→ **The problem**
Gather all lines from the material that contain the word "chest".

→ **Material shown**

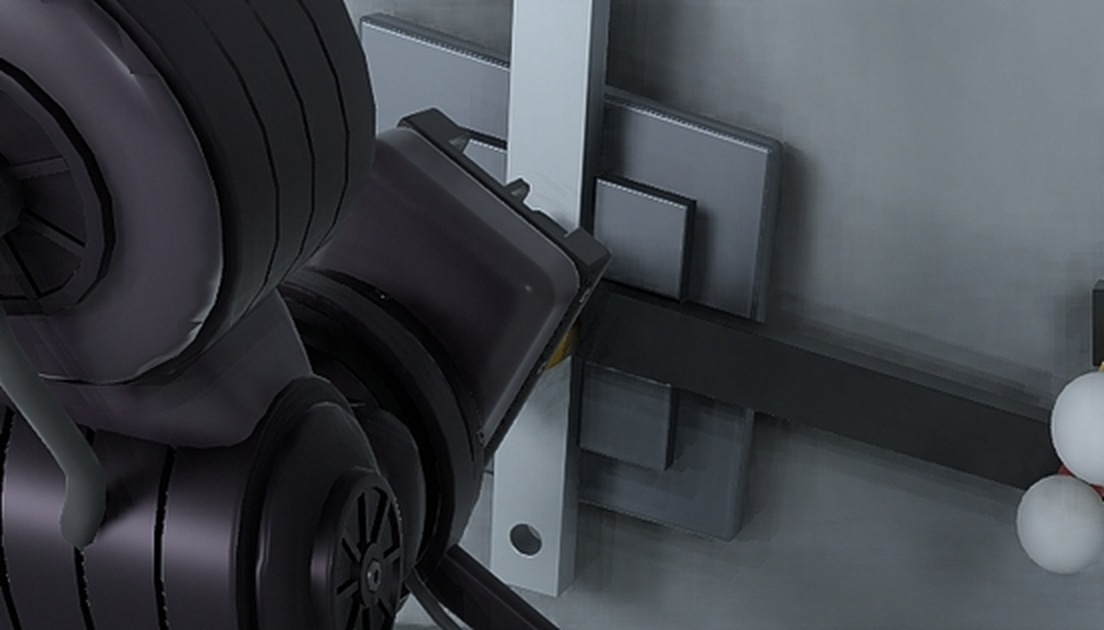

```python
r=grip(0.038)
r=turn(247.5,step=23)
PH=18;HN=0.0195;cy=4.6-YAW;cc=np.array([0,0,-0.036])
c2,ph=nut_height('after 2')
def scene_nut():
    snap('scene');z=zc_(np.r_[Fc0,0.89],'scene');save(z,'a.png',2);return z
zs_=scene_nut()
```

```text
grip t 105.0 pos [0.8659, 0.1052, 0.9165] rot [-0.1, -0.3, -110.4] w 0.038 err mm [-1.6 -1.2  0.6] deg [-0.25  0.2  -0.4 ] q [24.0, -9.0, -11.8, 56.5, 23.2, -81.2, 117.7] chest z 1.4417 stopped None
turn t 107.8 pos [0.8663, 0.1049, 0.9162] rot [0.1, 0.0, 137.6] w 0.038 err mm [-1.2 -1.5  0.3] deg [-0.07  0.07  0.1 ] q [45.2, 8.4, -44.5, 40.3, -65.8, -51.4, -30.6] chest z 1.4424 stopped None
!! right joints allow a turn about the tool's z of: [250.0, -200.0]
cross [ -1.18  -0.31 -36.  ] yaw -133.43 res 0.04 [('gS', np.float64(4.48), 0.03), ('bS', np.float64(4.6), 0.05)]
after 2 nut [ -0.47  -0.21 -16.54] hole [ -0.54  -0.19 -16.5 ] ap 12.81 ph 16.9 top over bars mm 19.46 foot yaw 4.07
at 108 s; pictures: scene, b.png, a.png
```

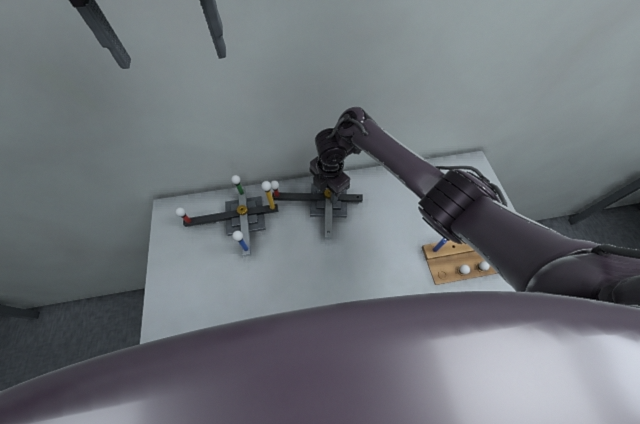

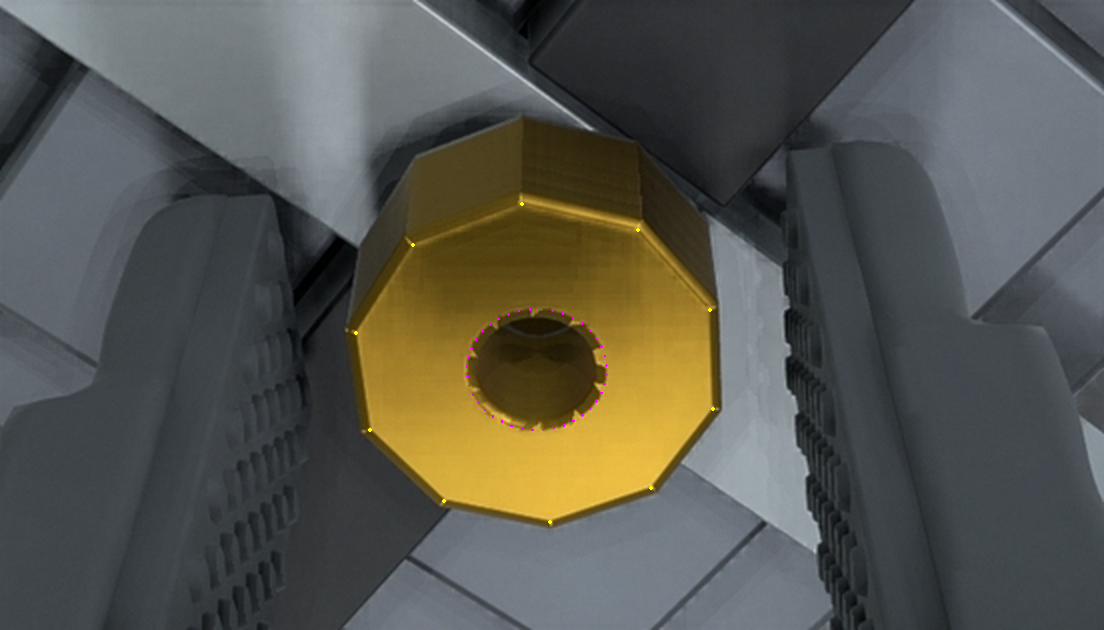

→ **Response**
grip t 105.0 pos [0.8659, 0.1052, 0.9165] rot [-0.1, -0.3, -110.4] w 0.038 err mm [-1.6 -1.2  0.6] deg [-0.25  0.2  -0.4 ] q [24.0, -9.0, -11.8, 56.5, 23.2, -81.2, 117.7] chest z 1.4417 stopped None
turn t 107.8 pos [0.8663, 0.1049, 0.9162] rot [0.1, 0.0, 137.6] w 0.038 err mm [-1.2 -1.5  0.3] deg [-0.07  0.07  0.1 ] q [45.2, 8.4, -44.5, 40.3, -65.8, -51.4, -30.6] chest z 1.4424 stopped None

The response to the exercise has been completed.